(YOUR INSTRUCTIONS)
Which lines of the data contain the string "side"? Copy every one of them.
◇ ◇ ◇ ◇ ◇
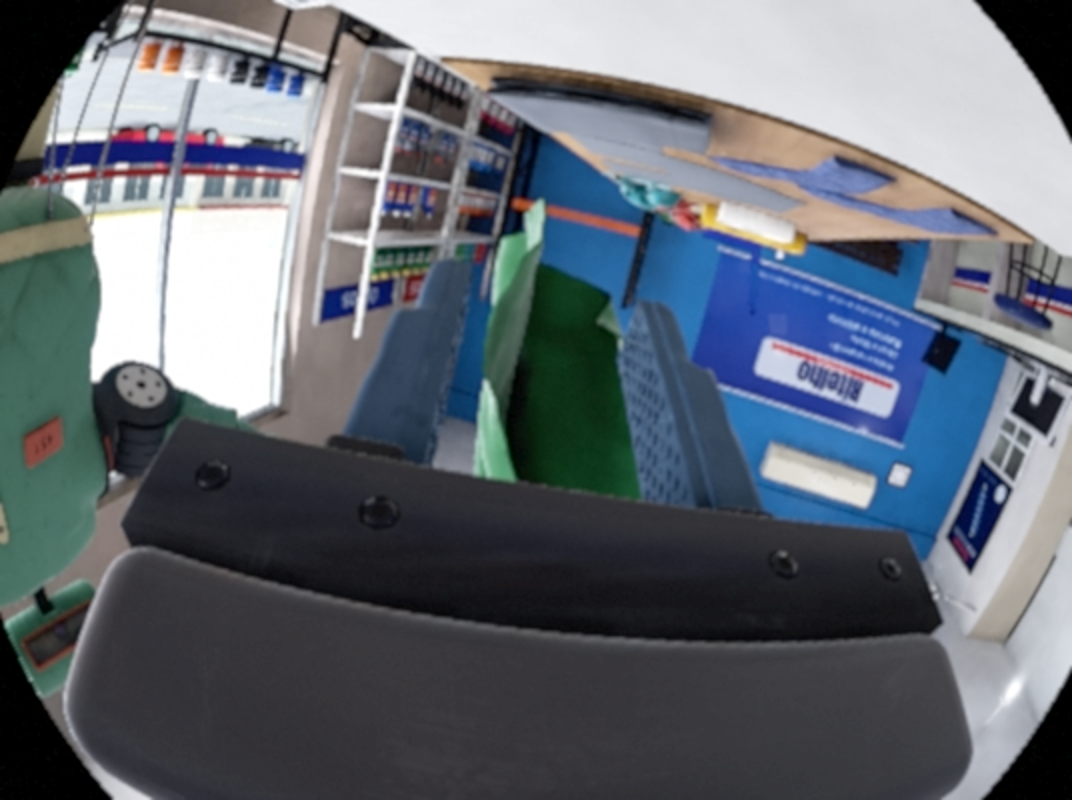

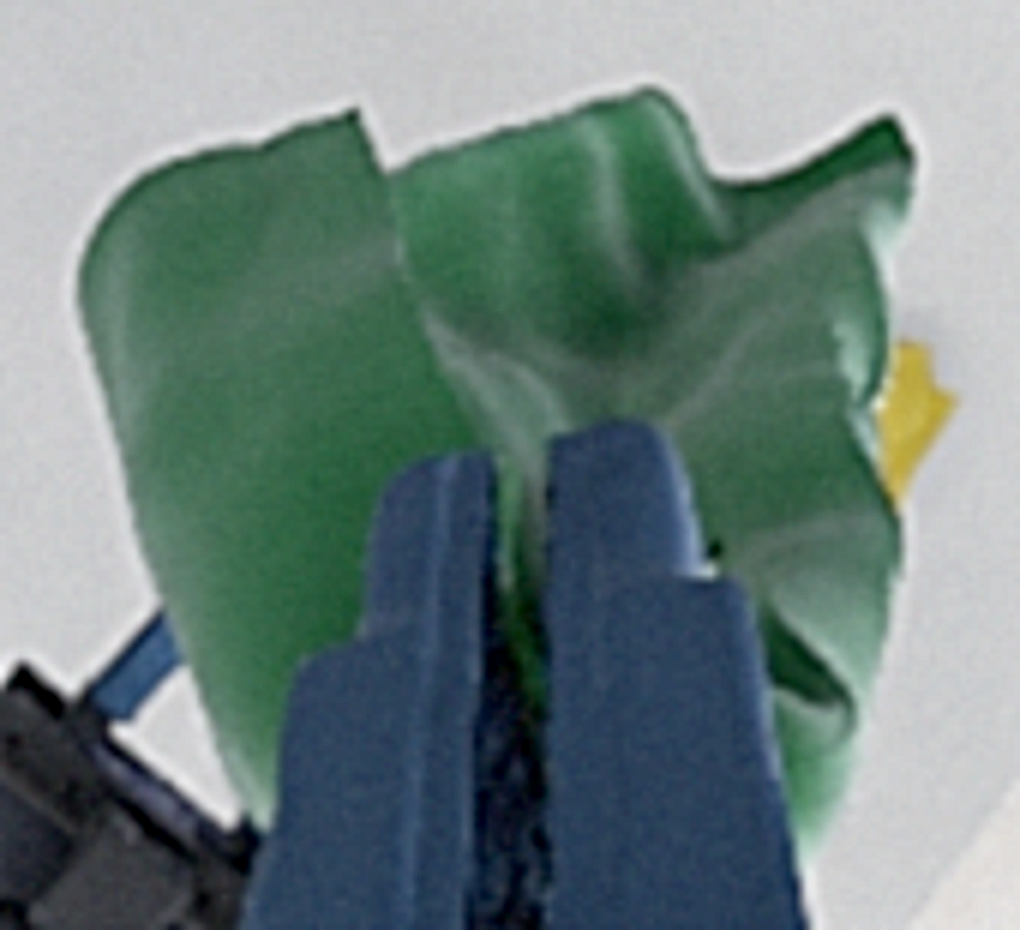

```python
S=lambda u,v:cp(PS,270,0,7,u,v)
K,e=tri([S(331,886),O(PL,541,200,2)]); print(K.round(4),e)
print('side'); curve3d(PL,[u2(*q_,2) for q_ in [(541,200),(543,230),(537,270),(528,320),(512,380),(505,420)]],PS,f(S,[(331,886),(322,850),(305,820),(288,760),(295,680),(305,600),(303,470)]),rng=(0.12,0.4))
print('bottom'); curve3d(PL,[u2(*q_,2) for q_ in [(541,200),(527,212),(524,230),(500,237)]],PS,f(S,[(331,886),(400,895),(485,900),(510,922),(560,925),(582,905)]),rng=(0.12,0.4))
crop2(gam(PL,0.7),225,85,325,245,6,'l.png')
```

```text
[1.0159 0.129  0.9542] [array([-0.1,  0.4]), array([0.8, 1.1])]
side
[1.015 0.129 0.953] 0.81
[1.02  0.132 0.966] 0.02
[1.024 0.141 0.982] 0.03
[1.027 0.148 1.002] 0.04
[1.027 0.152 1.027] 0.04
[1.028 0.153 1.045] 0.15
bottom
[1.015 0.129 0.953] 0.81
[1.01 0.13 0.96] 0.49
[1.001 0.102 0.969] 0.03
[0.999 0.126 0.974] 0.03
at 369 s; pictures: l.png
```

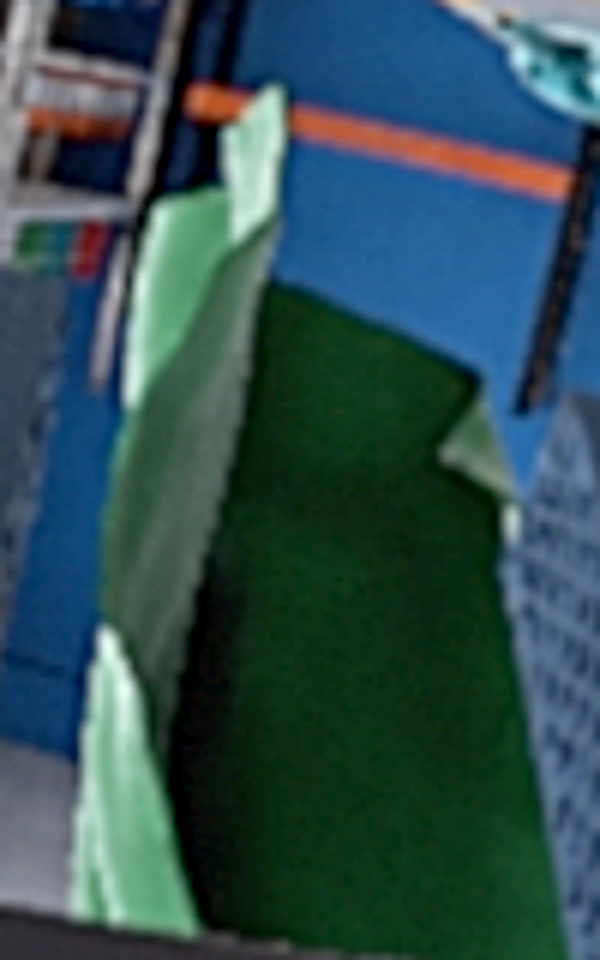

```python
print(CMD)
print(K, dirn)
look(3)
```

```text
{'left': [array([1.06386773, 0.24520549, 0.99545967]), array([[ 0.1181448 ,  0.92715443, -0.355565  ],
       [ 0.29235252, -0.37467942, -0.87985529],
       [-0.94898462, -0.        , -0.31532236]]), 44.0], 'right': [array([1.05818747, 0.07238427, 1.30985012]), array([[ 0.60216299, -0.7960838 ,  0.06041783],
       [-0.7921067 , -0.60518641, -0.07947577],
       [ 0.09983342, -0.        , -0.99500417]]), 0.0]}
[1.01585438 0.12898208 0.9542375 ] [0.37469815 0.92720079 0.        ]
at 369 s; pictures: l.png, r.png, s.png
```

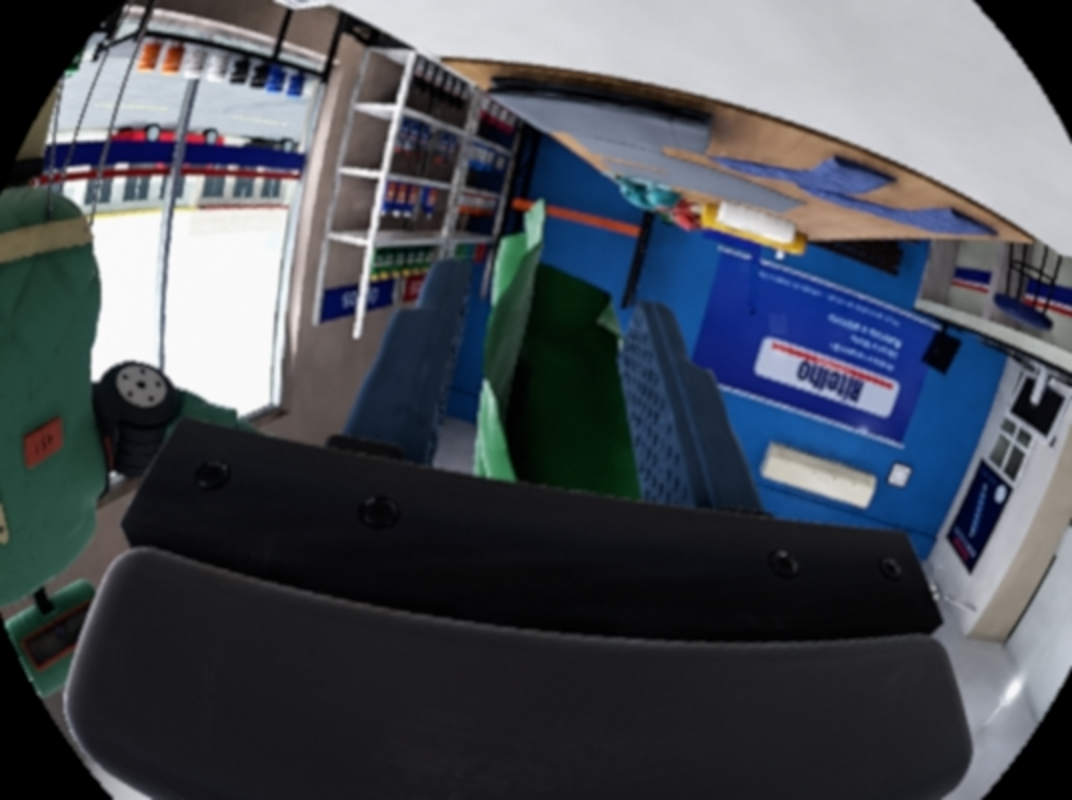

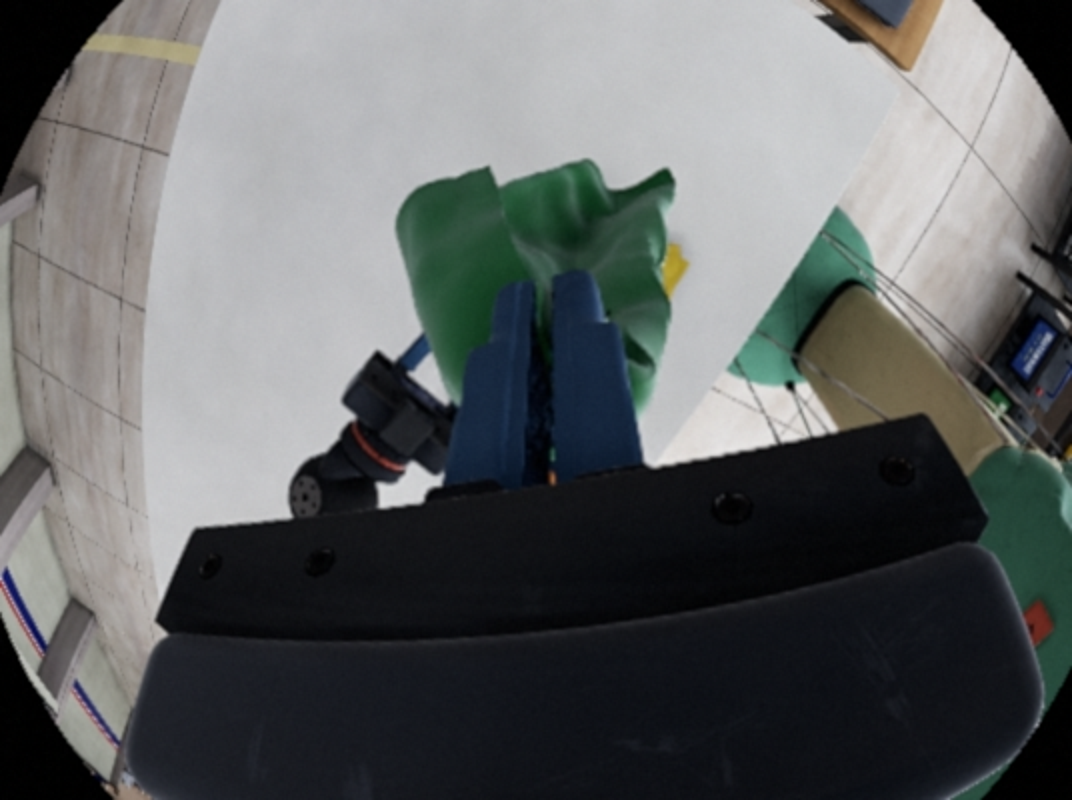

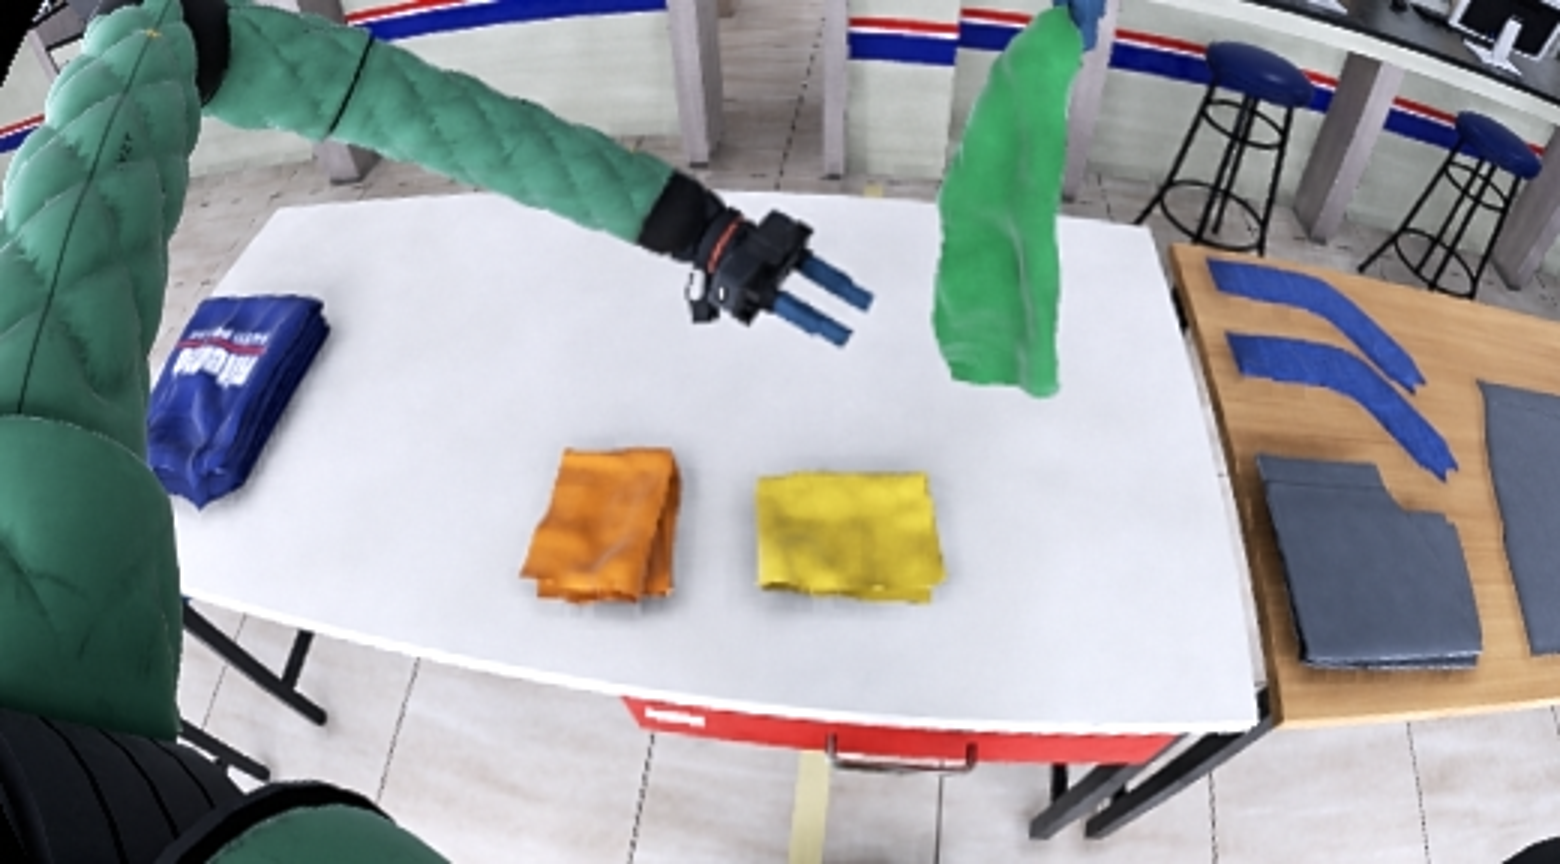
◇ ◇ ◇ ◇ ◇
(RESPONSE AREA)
print('side'); curve3d(PL,[u2(*q_,2) for q_ in [(541,200),(543,230),(537,270),(528,320),(512,380),(505,420)]],PS,f(S,[(331,886),(322,850),(305,820),(288,760),(295,680),(305,600),(303,470)]),rng=(0.12,0.4))
side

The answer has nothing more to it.